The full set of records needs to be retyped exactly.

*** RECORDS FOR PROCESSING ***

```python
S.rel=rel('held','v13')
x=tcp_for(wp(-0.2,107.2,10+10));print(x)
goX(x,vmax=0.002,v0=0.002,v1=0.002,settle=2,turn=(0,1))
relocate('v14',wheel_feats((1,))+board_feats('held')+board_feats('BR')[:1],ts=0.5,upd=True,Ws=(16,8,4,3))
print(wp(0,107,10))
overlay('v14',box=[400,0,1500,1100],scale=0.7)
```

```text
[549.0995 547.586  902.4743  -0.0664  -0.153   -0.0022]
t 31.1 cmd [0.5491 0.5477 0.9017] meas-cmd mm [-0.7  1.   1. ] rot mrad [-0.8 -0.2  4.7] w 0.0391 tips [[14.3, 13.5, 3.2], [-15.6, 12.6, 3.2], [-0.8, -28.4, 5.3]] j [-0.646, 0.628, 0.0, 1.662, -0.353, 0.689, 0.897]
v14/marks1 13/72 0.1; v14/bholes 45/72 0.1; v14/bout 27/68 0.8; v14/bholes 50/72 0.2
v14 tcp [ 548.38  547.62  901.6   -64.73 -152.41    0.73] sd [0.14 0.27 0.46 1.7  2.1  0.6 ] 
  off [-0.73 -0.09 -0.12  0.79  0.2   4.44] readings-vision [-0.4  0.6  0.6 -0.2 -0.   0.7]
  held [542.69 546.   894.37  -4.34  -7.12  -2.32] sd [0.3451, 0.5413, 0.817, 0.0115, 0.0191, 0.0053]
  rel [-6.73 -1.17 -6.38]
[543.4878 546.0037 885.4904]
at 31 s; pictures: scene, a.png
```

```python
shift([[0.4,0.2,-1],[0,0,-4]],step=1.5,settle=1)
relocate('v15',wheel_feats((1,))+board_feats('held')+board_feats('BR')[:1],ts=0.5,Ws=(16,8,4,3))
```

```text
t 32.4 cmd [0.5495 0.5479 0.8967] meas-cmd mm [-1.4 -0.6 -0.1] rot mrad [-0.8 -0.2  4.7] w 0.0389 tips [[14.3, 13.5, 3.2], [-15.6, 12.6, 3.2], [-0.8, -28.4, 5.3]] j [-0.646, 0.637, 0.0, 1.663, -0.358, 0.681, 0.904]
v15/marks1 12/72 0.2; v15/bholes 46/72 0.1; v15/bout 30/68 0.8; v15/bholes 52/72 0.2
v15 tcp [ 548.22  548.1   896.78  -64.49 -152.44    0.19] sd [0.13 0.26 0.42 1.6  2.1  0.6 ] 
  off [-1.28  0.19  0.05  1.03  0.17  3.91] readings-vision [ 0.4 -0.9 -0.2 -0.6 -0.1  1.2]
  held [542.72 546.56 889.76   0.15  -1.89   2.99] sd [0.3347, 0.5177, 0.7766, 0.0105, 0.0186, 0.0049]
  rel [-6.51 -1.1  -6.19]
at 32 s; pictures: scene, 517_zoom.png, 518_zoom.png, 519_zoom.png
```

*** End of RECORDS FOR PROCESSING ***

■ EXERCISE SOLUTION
```python
S.rel=rel('held','v13')
x=tcp_for(wp(-0.2,107.2,10+10));print(x)
goX(x,vmax=0.002,v0=0.002,v1=0.002,settle=2,turn=(0,1))
relocate('v14',wheel_feats((1,))+board_feats('held')+board_feats('BR')[:1],ts=0.5,upd=True,Ws=(16,8,4,3))
print(wp(0,107,10))
overlay('v14',box=[400,0,1500,1100],scale=0.7)
```

```text
[549.0995 547.586  902.4743  -0.0664  -0.153   -0.0022]
t 31.1 cmd [0.5491 0.5477 0.9017] meas-cmd mm [-0.7  1.   1. ] rot mrad [-0.8 -0.2  4.7] w 0.0391 tips [[14.3, 13.5, 3.2], [-15.6, 12.6, 3.2], [-0.8, -28.4, 5.3]] j [-0.646, 0.628, 0.0, 1.662, -0.353, 0.689, 0.897]
v14/marks1 13/72 0.1; v14/bholes 45/72 0.1; v14/bout 27/68 0.8; v14/bholes 50/72 0.2
v14 tcp [ 548.38  547.62  901.6   -64.73 -152.41    0.73] sd [0.14 0.27 0.46 1.7  2.1  0.6 ] 
  off [-0.73 -0.09 -0.12  0.79  0.2   4.44] readings-vision [-0.4  0.6  0.6 -0.2 -0.   0.7]
  held [542.69 546.   894.37  -4.34  -7.12  -2.32] sd [0.3451, 0.5413, 0.817, 0.0115, 0.0191, 0.0053]
  rel [-6.73 -1.17 -6.38]
[543.4878 546.0037 885.4904]
at 31 s; pictures: scene, a.png
```

```python
shift([[0.4,0.2,-1],[0,0,-4]],step=1.5,settle=1)
relocate('v15',wheel_feats((1,))+board_feats('held')+board_feats('BR')[:1],ts=0.5,Ws=(16,8,4,3))
```

```text
t 32.4 cmd [0.5495 0.5479 0.8967] meas-cmd mm [-1.4 -0.6 -0.1] rot mrad [-0.8 -0.2  4.7] w 0.0389 tips [[14.3, 13.5, 3.2], [-15.6, 12.6, 3.2], [-0.8, -28.4, 5.3]] j [-0.646, 0.637, 0.0, 1.663, -0.358, 0.681, 0.904]
v15/marks1 12/72 0.2; v15/bholes 46/72 0.1; v15/bout 30/68 0.8; v15/bholes 52/72 0.2
v15 tcp [ 548.22  548.1   896.78  -64.49 -152.44    0.19] sd [0.13 0.26 0.42 1.6  2.1  0.6 ] 
  off [-1.28  0.19  0.05  1.03  0.17  3.91] readings-vision [ 0.4 -0.9 -0.2 -0.6 -0.1  1.2]
  held [542.72 546.56 889.76   0.15  -1.89   2.99] sd [0.3347, 0.5177, 0.7766, 0.0105, 0.0186, 0.0049]
  rel [-6.51 -1.1  -6.19]
at 32 s; pictures: scene, 517_zoom.png, 518_zoom.png, 519_zoom.png
```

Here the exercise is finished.